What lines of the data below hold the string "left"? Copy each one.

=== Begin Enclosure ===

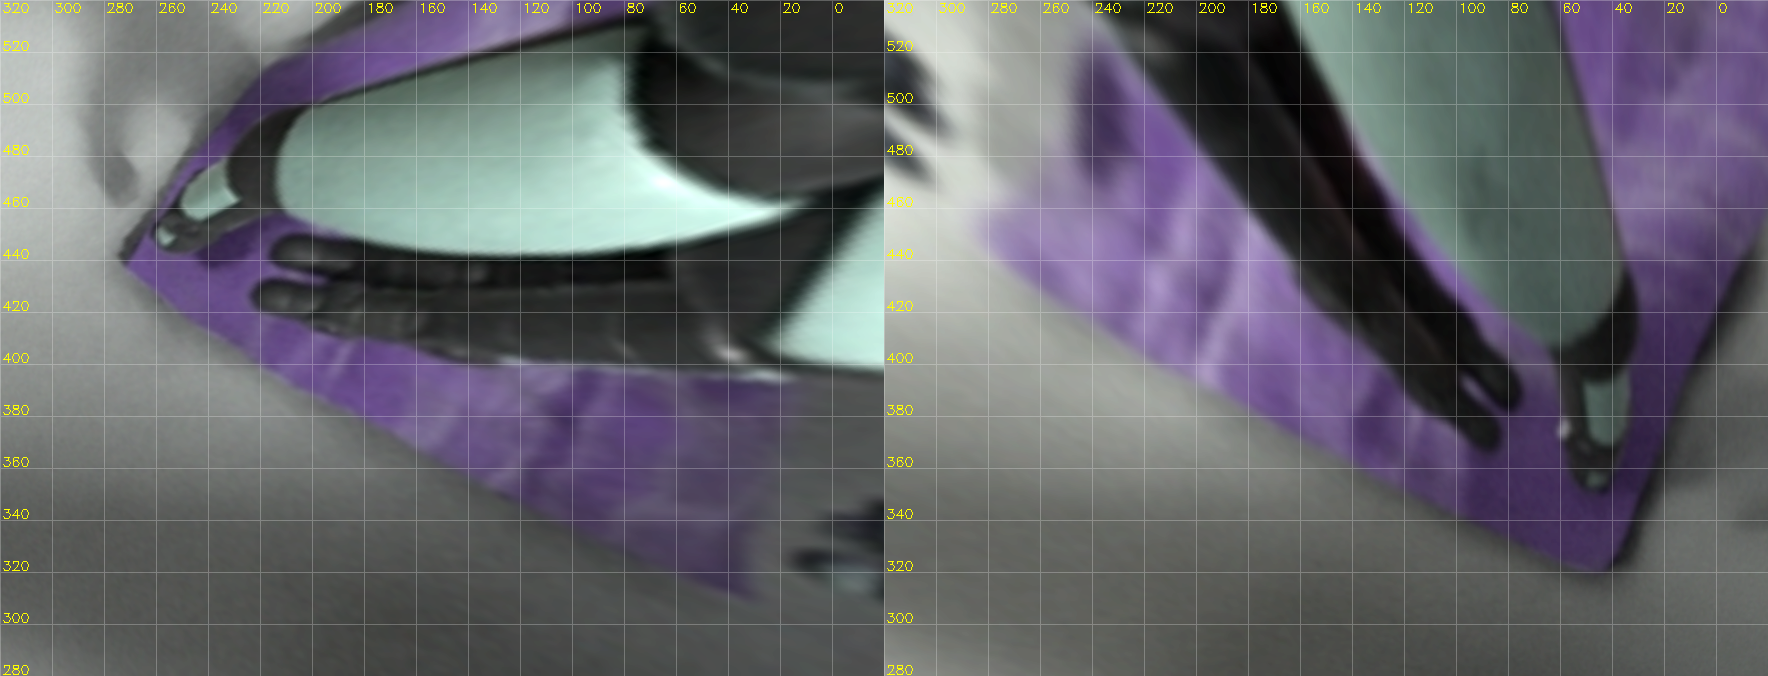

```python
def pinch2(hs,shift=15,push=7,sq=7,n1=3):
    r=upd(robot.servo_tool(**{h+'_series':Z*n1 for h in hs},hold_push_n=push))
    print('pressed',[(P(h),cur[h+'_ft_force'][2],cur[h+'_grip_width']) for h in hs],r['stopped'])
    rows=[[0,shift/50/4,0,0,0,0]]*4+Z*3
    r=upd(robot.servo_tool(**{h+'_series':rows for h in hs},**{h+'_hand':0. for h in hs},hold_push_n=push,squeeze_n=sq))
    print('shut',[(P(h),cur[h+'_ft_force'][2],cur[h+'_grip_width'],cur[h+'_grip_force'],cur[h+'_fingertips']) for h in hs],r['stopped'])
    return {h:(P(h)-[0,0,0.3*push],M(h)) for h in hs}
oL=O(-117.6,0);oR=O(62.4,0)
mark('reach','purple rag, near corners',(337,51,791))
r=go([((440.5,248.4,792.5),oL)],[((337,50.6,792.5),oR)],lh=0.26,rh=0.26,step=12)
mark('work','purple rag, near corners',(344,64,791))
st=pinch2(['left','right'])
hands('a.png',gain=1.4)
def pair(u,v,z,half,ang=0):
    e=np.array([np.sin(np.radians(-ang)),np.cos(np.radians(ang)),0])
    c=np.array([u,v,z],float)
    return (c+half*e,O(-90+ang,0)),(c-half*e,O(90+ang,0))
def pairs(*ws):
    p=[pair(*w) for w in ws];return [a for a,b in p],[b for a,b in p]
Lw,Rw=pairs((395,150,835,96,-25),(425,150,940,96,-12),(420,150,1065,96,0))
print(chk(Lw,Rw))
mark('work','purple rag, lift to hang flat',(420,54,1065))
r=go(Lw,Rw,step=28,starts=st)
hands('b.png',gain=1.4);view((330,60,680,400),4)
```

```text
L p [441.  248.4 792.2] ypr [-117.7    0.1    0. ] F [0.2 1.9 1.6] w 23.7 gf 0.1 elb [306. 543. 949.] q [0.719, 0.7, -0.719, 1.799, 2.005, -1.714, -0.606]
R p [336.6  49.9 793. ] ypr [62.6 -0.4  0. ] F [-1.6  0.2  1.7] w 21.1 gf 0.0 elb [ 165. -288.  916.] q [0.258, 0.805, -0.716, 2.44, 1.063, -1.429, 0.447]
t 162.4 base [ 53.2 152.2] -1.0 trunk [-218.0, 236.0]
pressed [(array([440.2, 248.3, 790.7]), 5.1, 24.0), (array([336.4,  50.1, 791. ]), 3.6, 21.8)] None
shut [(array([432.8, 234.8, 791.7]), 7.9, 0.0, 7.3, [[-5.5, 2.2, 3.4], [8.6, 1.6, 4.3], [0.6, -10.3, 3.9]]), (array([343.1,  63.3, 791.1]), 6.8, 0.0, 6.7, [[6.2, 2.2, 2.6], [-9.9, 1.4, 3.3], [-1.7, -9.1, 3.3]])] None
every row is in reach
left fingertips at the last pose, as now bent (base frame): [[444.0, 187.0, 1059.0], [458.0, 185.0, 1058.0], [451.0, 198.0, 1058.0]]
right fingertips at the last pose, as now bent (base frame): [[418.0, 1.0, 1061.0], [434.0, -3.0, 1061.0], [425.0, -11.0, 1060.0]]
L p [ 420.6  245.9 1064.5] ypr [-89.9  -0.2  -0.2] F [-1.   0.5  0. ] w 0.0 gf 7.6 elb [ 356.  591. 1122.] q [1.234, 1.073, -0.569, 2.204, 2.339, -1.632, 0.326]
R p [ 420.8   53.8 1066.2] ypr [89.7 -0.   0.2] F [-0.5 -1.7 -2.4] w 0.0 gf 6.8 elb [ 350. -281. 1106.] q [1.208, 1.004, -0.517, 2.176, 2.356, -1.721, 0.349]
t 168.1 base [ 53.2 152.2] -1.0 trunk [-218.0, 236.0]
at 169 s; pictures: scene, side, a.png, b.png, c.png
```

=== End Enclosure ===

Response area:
st=pinch2(['left','right'])
left fingertips at the last pose, as now bent (base frame): [[444.0, 187.0, 1059.0], [458.0, 185.0, 1058.0], [451.0, 198.0, 1058.0]]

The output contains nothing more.